Finding Balance in Motherhood

Feb 9, 2016

This post on finding balance and living in the tension of motherhood appeared several years ago on OverACup and then was republished on TheMOBSociety. It is as true now as it was then. I really need it’s message this week. I hope it helps you, too.

Balance

 

I’m a black and white person. I don’t really like middles or in betweens. Either it is, or it isn’t.

But I’m learning, slowly, that’s not the way things are. Yes, there are some things that are black and white, but much of life is lived in a tension between the two.

I don’t do tension well.

I’ve fought it for years. After becoming a parent, I always heard about perfecting the “balance” between parenting and everything else, and up until recently, I bought into the lie. I had thought there was some magical recipe for achieving balance. A perfect schedule, a certain number of hours spent playing, an answer to the problem of balance.

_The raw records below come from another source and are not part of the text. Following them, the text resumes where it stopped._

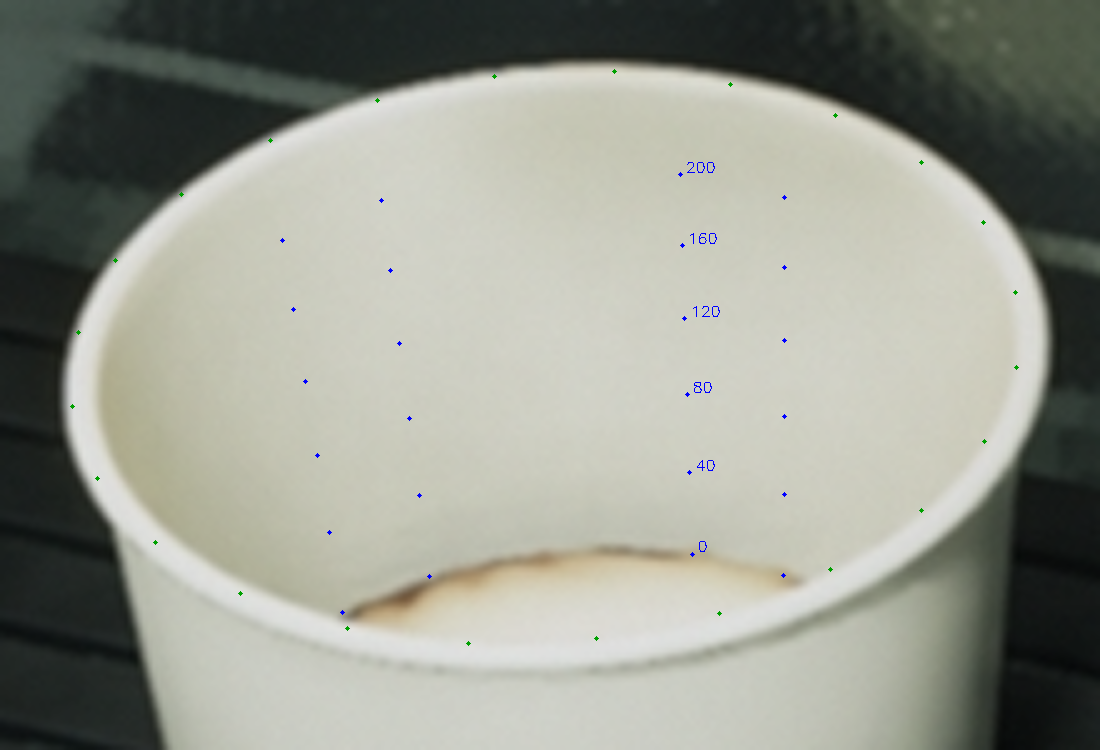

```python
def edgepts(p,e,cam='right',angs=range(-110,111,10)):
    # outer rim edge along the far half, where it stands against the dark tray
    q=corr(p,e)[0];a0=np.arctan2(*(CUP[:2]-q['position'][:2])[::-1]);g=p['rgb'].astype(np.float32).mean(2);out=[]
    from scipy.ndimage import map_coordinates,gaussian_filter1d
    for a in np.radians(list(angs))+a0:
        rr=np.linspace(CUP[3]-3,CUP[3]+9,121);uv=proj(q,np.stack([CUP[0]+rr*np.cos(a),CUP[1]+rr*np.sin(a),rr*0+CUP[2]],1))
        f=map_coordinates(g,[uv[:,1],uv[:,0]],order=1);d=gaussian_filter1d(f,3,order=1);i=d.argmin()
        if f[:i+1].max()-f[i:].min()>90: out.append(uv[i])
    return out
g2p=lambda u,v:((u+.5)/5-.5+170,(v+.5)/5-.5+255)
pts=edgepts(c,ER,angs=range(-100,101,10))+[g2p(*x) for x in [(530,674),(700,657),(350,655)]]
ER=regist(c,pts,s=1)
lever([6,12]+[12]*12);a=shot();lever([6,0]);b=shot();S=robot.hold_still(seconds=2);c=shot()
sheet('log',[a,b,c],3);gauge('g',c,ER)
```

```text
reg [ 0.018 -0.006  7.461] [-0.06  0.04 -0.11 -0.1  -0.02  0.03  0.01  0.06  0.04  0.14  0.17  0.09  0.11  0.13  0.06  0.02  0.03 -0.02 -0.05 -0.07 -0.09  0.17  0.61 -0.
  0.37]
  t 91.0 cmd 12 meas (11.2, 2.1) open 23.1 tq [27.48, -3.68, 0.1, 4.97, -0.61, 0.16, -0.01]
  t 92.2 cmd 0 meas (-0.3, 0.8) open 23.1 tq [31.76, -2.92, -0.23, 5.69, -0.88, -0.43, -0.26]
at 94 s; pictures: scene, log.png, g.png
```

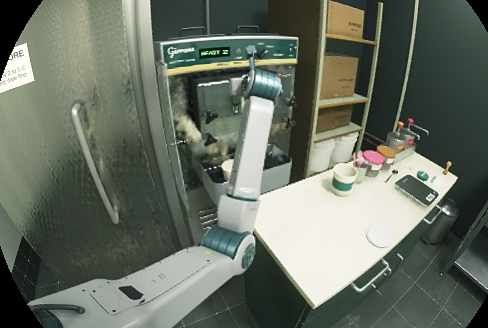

I’ve realized this past week there is no answer.

Balance in its very essence is a tension. A tension between the many extremes pulling at you, all wanting their way. If there were no tension, there would be no need for balance. {Tweet that!}

Think of it as someone trying to stand on a ball. As they are trying to balance, they shift one way then another. For a moment, they may be able to stand perfectly still, but usually, they are being pulled toward one extreme or the other. To lean completely to one extreme is to lose their balance and fall, but in moving between the extremes, never giving totally into one for long, a kind of balance is achieved.

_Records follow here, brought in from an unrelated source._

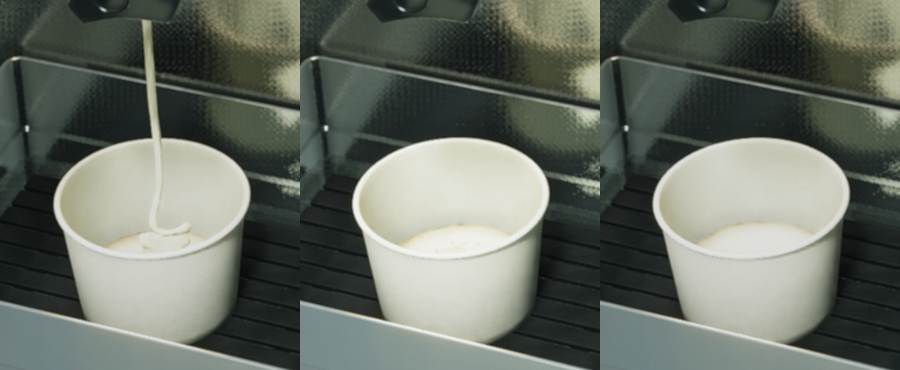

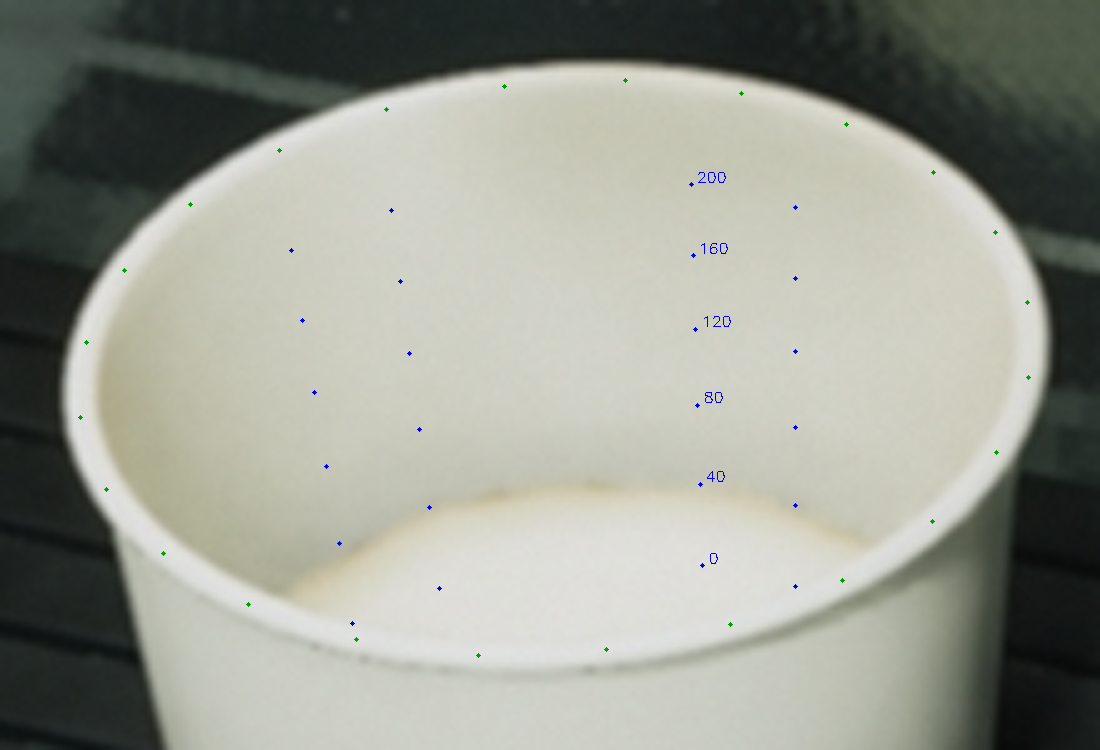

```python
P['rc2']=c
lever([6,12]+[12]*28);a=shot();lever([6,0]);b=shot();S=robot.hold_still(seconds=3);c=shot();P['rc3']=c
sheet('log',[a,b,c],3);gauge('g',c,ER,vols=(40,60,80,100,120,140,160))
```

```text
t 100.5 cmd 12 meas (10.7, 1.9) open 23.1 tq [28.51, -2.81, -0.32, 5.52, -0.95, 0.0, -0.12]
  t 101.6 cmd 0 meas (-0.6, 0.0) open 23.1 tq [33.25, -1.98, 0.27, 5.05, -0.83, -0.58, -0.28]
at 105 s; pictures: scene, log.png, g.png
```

In this case, balance is an ebb and flow between the tensions. Right now I balance between the tensions of work, chores, and family. My tendency is to be tenacious in one thing until it is completed, but writing, teaching, chores, and family are all ongoing processes. They are never really finished or completed, and all fall apart without regular attention.

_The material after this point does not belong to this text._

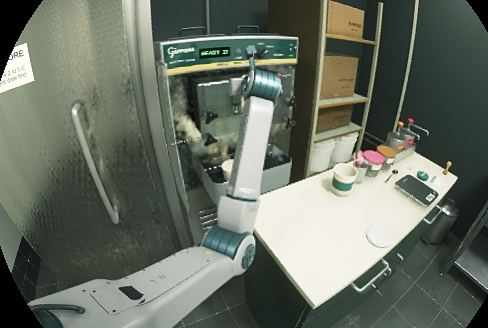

So how do I find balance? This week I realized, I don’t. Some weeks like last week will lean more toward the family side. The boys and I played outside enjoying the few remaining days of warmth. On Friday, they helped me clean the house, and I only accomplished one chore on my long list that day, but they were willing and happy to help.

This week is leaning more toward chores and work. I had to finally address the floors that had begun to support colonies of who knows what. Then since my Composition I class just ended, I let the boys watch a movie while I furiously graded papers close by. On Friday, I did get my long list done, but a rainy afternoon allowed for playing games and watching movies together.

Realizing that there is no perfect answer, no perfect balance, has brought a peace, but not the one I had hoped for. I had hoped God would grant me the formula for getting it all just right, to be able to live without the tension. Instead, He’s teaching me to walk with Him daily in the tension. {Tweet That!}

Asking Him each morning, each moment, what this day needs, and trusting Him to lead me through it.

This. Is. Hard. I won’t tell you that I love it when my floors become worlds of their own while I’m off playing outside. But I do love playing with my two boys, being the one to see them smile, look them in the eyes, and laugh with them. I don’t love it when I need to sit my boys in front of the TV for a few moments of peace to finish grading, but I do love the opportunities my job provides for our family.

It’s all a balance. A constant movement between the tensions pulling at me. The answer I’m discovering isn’t in the amount of hours given to each task or relationship that day. Instead, it’s found in weaving them all together, allowing them each to pull harder on some days than others, and trusting God to lead.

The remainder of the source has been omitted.